‘Reklamı kestim’
‘Sermaye’nin basın özgürlüğü karşısındaki en güçlü silahı nedir:
Reklam!..
‘Kir’ varsa ‘reklam’la örtülür üzeri!..
Siz inatla ‘kir’i sererseniz ortaya, anında keserler size reklamı.
***
‘Sermaye’ böyle de ‘emek’ten ya da ‘sol’un bile solundan söz edenlerin kimilerini daha farklı mı sandınız?!
Demokratlığını, özgürlüklere saygısını ya da solculuğunu anlamak istiyorsanız birilerinin, önce eleştireceksiniz.
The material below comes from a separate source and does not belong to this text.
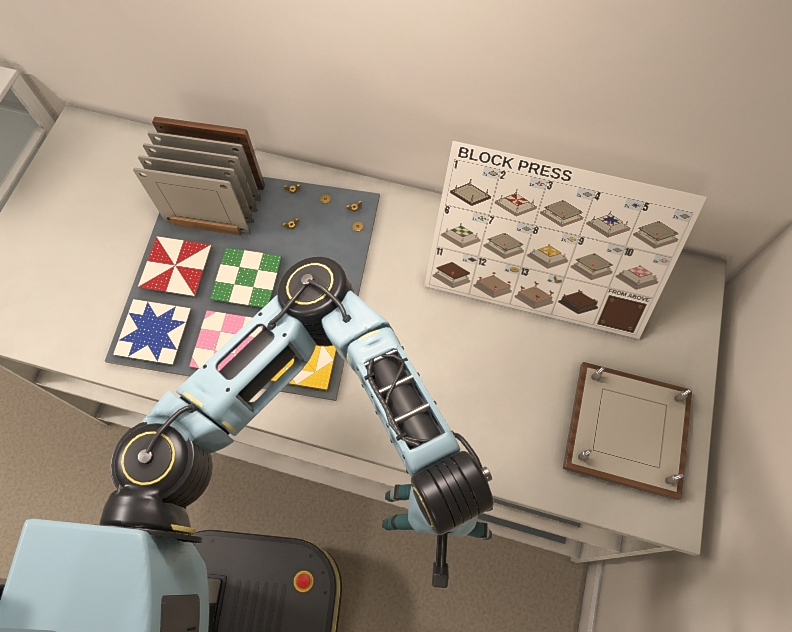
O durumda ortaya çıkar foyası…
***
Bir sendika başkanımız örneğin, sırf bu satırların yazarı kendinden farklı düşüncelerini kaleme döküyor diye kaptanlığını yaptığı gemiyi bizim gazetenin limanından çekti!..
- “Size artık reklam yok” dedi.
***
Bu ülkede düşünce özgürlüğünü ve her fikrin kendini ifade hakkını “ama”sız savunacak demokratlara ihtiyaç var.
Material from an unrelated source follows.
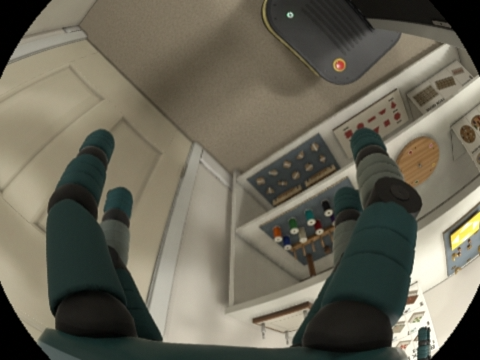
Kendinden farklı düşünenlerin ‘özgürlüklerine’ de saygılı yüreklere…
Yani ‘gerçek’ demokratlara..
***
“Size reklamı kestim...”
Hiç sorun değil…
Biz yine sizin haberlerinizi izlemeye, sizin sesinizi çoğaltmaya, işimizi aşkla yapmaya devam edeceğiz.
Bu gazetenin emekçileri, sizin beşte biriniz kadar kazansa da, örgütlenmeye özde inandığı için toplu sözleşme ile çalışıyor.
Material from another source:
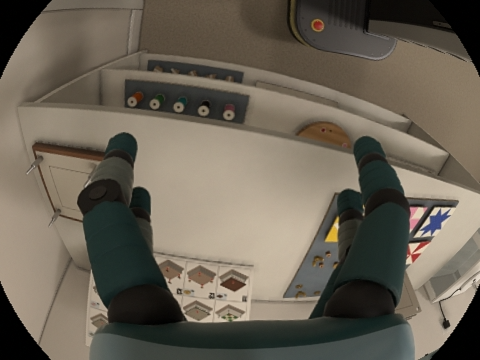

Ve sizi de bize ‘reklam ambargosu’ uygulayan ‘patroncuklar’ın yanına not edeceğiz sadece.
Hep söylerim gazetelerin sahiplik yapıları üzerinden uygulanan siyasi ve psikolojik baskılar bu zavallı düzende sökse de ‘gazeteciliğin’ sahibi değişmiyor.
***
Düşünce üretmek için didinen, sorgulayan ve farklı fikirlerini paylaşan insanları ‘koyun’ gibi görenlerin ‘çoban’lık hevesleri ilk değil…
Kimi ‘değnek’le vurur kimi ‘reklam’la.
Ama herkes de ‘güdülmek’ istemez sonuçta.
Bu ‘boşalma’yı Çetin Altan’dan bir alıntı ile sonlandıralım ve bu satırların sahibi kendisini eleştirmiş diye tüm gazeteyi cezalandırmayı seçenlerin boynuna biz yine sözcükler asalım:
“Kilitle adamın üstüne kapıyı. Bir kâğıt bir de kalem ver. 'Ekmek, süt, ev kirası, okul masrafları, hepsi buradan çıkacak' de... Yazının ne olduğunu o zaman anlar.”